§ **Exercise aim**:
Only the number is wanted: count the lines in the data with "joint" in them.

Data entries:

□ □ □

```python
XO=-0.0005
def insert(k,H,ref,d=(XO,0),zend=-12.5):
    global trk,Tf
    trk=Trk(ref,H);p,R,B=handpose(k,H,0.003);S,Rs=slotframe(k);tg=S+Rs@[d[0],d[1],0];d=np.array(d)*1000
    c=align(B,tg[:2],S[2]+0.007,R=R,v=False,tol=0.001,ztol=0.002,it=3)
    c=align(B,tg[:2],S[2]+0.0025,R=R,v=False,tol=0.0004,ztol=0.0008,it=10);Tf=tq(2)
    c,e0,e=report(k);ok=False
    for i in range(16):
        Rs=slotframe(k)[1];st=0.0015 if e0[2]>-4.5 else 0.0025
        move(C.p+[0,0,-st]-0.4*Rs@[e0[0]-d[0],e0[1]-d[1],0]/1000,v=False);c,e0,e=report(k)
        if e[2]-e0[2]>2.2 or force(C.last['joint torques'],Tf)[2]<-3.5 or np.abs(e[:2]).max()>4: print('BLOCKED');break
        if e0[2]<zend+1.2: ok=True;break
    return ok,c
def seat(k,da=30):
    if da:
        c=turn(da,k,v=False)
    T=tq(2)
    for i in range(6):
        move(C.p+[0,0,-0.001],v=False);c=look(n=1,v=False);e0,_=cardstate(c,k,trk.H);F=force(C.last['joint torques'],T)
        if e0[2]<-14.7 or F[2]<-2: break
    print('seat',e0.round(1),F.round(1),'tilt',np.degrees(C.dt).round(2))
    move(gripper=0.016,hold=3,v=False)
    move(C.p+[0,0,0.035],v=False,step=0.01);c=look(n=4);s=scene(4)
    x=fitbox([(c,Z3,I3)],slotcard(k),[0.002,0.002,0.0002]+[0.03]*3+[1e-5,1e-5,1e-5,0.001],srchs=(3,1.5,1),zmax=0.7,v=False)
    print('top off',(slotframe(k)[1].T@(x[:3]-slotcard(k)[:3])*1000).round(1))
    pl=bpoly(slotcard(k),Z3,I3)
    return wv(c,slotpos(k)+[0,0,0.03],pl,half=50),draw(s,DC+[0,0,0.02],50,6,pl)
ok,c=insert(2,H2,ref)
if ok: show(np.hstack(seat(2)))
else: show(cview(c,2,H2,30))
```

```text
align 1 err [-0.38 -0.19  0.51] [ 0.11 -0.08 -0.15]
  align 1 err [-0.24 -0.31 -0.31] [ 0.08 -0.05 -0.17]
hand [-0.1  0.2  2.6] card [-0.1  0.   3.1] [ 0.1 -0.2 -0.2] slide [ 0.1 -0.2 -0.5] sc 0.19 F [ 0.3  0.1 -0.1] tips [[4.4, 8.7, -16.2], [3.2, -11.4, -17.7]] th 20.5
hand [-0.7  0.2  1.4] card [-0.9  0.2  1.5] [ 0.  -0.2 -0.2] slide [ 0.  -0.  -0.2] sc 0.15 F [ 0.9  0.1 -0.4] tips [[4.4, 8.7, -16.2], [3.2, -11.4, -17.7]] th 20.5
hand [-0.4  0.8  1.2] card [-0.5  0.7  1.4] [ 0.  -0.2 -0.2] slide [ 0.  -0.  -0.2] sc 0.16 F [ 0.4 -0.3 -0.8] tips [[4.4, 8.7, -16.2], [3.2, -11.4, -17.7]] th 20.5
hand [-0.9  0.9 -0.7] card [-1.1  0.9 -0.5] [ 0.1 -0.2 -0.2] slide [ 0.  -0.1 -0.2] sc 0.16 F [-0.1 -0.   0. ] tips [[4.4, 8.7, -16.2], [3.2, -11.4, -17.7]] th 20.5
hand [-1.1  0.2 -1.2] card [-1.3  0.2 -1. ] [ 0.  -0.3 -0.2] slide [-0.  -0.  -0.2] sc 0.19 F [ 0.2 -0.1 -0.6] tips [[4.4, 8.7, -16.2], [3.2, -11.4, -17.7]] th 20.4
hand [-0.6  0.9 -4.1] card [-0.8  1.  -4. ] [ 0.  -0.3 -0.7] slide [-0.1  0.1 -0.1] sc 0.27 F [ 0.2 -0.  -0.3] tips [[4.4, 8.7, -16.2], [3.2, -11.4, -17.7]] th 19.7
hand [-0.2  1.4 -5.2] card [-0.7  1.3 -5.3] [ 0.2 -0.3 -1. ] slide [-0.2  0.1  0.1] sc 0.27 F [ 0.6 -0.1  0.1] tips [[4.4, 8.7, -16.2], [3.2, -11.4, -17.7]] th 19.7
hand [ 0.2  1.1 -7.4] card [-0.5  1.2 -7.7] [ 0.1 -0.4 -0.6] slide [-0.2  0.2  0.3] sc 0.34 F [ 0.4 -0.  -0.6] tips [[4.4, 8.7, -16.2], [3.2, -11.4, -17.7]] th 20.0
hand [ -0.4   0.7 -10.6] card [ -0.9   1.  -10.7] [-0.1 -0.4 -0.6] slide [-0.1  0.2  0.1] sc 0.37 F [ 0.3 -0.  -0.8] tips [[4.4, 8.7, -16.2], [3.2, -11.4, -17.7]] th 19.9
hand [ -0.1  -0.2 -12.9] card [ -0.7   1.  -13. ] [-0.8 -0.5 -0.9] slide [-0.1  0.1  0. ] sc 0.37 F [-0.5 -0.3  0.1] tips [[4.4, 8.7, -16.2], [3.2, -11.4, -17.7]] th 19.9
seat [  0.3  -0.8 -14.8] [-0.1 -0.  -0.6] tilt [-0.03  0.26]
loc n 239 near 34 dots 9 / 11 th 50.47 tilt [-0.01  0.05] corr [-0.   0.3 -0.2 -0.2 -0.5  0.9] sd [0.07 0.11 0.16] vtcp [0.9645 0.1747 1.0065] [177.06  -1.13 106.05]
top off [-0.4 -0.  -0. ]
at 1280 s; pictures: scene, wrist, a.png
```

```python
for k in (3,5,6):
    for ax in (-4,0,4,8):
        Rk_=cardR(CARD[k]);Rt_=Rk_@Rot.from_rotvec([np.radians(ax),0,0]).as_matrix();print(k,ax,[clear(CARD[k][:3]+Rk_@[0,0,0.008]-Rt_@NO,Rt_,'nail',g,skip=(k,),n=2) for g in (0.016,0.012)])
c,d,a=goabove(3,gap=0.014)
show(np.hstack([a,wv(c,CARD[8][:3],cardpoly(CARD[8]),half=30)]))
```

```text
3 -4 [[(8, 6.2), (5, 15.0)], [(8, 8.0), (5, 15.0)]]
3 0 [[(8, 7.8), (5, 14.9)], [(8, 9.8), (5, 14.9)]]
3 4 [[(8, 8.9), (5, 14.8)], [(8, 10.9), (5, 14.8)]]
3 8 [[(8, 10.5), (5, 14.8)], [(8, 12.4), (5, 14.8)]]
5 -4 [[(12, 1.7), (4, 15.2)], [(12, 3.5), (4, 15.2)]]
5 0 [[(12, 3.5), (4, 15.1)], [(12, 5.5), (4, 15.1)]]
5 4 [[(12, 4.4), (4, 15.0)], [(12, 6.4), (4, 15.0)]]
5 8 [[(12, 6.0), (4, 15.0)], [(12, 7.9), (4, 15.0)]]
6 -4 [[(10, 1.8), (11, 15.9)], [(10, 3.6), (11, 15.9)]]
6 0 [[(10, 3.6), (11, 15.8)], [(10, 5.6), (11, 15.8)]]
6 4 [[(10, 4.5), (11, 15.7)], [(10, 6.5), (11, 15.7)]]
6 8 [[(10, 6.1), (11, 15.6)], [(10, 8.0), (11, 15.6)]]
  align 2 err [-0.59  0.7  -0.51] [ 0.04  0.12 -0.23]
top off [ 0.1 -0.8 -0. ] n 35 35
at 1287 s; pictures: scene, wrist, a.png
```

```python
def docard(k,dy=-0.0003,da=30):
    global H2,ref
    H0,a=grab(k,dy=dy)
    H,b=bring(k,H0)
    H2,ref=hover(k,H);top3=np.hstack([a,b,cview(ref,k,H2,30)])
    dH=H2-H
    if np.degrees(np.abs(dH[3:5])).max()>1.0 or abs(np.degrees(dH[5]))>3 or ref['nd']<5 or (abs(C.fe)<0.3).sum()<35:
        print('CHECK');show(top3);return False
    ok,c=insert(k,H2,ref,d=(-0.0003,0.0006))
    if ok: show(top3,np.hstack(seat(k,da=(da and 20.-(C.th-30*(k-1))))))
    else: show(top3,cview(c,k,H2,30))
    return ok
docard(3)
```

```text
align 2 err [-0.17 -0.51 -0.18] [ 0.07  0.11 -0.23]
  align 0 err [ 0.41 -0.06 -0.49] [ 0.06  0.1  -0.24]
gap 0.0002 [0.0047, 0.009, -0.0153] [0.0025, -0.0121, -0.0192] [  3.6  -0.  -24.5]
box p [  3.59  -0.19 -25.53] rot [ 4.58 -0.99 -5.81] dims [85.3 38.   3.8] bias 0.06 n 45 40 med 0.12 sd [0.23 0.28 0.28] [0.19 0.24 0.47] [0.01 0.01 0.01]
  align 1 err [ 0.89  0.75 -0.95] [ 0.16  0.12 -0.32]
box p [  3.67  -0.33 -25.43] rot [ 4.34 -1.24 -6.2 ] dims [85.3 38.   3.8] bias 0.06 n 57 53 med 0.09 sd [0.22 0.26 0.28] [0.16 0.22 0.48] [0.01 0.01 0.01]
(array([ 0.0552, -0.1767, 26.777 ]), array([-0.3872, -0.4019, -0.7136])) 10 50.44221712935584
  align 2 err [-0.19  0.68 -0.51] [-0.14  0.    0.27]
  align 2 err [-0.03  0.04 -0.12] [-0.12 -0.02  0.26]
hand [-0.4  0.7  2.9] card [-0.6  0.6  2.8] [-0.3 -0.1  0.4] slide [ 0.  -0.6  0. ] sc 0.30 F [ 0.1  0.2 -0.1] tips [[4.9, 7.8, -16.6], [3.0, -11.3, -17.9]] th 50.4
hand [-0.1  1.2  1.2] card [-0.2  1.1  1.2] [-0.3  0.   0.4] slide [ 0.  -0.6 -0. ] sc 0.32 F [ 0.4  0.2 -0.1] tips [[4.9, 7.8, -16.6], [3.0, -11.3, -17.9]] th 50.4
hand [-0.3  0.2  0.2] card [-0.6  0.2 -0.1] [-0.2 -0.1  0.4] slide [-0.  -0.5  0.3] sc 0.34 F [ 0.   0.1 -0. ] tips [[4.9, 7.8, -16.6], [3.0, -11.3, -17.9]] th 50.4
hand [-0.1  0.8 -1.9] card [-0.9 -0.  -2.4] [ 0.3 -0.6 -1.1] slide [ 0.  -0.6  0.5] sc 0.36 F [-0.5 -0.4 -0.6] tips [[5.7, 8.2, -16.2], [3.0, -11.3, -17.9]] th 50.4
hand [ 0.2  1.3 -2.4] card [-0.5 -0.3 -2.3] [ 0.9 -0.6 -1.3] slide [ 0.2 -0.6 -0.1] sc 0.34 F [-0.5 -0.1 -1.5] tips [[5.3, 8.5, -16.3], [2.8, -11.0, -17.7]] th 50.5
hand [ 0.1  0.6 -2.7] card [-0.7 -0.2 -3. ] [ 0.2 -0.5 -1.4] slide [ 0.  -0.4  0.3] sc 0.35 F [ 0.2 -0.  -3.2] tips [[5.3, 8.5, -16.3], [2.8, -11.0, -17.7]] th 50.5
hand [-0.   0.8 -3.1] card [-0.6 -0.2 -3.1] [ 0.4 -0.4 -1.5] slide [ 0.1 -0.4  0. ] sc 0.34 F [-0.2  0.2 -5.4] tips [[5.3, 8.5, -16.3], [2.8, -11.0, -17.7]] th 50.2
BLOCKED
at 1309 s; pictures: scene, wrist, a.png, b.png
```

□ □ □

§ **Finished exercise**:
2